For patients on immunosuppressive therapy for chronic liver diseases or after liver transplantation, therapy should continue at the lowest effective dose. However, mycophenolate mofetil shouldn’t be administered during pregnancy.  

Intrahepatic cholestasis of pregnancy may be diagnosed during the second or third trimester based on pruritus and a serum bile acid level > 10 μmol/L. Treatment should include oral ursodeoxycholic acid, with a total daily dose of 10-15 mg/kg.  

Other pregnancy-related liver diseases — such as pre-eclampsia; hemolysis, elevated liver enzymes, and low platelets syndrome; and acute fatty liver of pregnancy — require careful birth planning and evaluation for possible liver transplantation. For certain high-risk patients, daily aspirin should start at week 12 of gestation.  

In addition, elective endoscopic procedures should wait until after birth, and nonemergent but necessary procedures should be performed during the second trimester. Patients with cirrhosis should undergo evaluation for esophageal varices, and upper endoscopy should happen during the second trimester to guide beta-blocker therapy or endoscopic variceal litigation.  

Endoscopic retrograde cholangiopancreatography can be performed for urgent indications, such as choledocholithiasis, cholangitis, and some gallstone pancreatitis cases, ideally during the second trimester.  

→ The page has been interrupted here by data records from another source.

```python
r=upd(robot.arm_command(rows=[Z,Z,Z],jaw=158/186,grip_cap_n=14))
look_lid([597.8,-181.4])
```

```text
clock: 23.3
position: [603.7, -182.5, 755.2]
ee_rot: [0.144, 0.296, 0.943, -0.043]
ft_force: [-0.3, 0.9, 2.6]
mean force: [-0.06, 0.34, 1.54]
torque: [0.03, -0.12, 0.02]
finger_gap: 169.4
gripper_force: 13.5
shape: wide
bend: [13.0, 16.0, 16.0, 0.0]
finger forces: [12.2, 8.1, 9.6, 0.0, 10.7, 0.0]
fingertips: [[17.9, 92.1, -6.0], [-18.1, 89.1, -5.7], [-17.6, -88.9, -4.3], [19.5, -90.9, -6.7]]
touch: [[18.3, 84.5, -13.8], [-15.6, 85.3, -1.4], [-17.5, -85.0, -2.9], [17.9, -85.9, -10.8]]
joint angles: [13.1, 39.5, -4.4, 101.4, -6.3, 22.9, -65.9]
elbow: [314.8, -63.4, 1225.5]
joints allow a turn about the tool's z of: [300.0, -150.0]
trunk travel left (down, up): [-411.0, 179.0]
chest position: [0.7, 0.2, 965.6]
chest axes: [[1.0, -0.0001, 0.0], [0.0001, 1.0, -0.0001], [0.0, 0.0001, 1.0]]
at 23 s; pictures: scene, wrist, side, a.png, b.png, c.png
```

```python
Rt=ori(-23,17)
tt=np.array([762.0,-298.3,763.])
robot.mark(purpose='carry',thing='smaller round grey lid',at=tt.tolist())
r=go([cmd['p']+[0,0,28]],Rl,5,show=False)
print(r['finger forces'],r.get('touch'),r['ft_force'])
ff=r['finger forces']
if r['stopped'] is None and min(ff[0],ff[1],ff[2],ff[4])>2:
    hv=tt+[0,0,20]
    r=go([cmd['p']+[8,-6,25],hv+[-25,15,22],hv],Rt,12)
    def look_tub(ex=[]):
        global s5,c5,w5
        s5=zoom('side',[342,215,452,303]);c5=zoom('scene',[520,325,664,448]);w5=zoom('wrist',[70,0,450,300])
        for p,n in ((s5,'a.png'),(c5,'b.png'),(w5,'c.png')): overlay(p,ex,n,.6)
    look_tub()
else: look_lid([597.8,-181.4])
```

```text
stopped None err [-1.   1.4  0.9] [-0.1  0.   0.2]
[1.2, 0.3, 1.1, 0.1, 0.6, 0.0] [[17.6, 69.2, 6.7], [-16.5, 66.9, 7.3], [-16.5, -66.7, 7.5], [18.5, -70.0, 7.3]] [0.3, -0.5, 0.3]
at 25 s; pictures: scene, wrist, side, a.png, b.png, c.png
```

Cholecystectomy is considered safe during pregnancy, with a laparoscopic approach as the standard of care regardless of trimester, though the second trimester is ideal. 

  

 

Pregnancy-Related Updates in Practice

Ultimately, clinicians should familiarize themselves with the best practice advice to feel comfortable when counseling and managing pregnancy-related concerns, especially high-risk patients, said Eugenia Shmidt, MD, assistant professor of gastroenterology, hepatology, and nutrition, and founder of the IBD Preconception and Pregnancy Planning Clinic at the University of Minnesota, Minneapolis.

Dr. Eugenia Shmidt

“Half of all patients with GI and liver disease are women, and oftentimes, they don’t have appropriate guidance regarding reproductive health in the context of their disease,” she said. “There exists a very large knowledge gap in this area, particularly because most clinical trials exclude pregnant people.”  

Most importantly, the advice statements can guide practitioners on how to help pregnant patients make informed reproductive decisions, she added.  

“This CPU makes it clear that preconception counseling and multidisciplinary care are key in optimizing reproductive health, regardless of the underlying GI or liver disease,” Shmidt said. “GI practitioners should be counseling women well in advance of pregnancy and recruiting all relevant stakeholders as early as possible, even prior to conception. This way, pregnancy care is not reactive, but instead proactive.”  

The authors received no specific funding for this update. Kothari and Shmidt reported no relevant disclosures.

A version of this article appeared on Medscape.com.